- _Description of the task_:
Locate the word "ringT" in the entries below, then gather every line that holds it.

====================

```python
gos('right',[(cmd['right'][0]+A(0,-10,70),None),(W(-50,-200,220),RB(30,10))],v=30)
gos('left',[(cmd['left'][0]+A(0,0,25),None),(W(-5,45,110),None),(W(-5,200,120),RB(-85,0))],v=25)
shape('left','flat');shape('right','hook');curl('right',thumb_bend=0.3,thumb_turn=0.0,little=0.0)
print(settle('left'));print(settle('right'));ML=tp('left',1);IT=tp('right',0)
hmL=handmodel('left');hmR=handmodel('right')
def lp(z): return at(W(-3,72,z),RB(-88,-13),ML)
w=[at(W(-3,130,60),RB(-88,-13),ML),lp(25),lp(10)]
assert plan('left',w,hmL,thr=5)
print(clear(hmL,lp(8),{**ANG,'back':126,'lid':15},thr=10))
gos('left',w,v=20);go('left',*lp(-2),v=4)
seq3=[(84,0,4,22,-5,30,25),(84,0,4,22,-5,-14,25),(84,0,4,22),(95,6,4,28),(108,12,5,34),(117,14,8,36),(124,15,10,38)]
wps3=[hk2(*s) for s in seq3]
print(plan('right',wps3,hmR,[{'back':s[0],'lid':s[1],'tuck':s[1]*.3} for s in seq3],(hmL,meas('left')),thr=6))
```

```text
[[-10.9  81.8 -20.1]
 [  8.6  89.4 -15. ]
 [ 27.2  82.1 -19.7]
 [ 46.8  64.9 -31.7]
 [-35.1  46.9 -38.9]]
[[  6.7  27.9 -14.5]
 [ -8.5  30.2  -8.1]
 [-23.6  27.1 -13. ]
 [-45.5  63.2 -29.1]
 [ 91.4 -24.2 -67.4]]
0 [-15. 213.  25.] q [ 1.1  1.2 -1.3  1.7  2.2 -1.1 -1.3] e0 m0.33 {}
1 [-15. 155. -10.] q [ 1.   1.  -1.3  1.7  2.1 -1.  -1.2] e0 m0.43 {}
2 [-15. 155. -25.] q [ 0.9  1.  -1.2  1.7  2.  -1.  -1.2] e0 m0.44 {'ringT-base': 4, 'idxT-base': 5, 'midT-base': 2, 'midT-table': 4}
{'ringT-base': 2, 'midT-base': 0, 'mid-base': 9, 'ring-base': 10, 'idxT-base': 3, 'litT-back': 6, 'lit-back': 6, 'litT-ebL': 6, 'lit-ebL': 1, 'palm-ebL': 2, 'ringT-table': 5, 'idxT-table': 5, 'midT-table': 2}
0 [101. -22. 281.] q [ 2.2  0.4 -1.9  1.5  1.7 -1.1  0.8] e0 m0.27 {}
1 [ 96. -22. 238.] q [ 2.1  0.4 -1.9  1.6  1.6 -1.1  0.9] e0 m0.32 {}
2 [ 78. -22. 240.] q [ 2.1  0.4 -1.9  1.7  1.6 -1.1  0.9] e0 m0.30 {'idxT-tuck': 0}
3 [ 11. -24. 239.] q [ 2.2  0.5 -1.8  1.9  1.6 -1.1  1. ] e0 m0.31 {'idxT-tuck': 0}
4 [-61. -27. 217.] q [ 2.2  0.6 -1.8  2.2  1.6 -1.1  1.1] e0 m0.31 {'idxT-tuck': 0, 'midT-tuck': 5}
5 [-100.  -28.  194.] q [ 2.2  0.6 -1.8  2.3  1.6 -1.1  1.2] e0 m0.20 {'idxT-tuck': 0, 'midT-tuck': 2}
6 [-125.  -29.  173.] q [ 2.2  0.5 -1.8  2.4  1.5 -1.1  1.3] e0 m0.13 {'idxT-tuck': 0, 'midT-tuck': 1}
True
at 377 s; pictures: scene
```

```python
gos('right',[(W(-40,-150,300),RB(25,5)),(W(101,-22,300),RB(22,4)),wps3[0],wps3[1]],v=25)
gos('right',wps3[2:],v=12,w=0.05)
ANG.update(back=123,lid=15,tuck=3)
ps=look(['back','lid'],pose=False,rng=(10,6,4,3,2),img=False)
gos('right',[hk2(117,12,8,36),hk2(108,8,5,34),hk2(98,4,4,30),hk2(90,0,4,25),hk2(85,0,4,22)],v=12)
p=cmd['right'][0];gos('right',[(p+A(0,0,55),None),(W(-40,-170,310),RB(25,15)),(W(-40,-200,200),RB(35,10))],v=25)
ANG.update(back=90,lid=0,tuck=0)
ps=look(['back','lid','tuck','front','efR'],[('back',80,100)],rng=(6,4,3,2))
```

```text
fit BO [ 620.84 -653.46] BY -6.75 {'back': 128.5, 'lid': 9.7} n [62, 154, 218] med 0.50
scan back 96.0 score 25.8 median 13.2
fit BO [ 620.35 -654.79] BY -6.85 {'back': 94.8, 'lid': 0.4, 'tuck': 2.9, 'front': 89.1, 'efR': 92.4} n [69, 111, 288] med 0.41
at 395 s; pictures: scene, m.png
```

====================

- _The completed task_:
2 [-15. 155. -25.] q [ 0.9  1.  -1.2  1.7  2.  -1.  -1.2] e0 m0.44 {'ringT-base': 4, 'idxT-base': 5, 'midT-base': 2, 'midT-table': 4}
{'ringT-base': 2, 'midT-base': 0, 'mid-base': 9, 'ring-base': 10, 'idxT-base': 3, 'litT-back': 6, 'lit-back': 6, 'litT-ebL': 6, 'lit-ebL': 1, 'palm-ebL': 2, 'ringT-table': 5, 'idxT-table': 5, 'midT-table': 2}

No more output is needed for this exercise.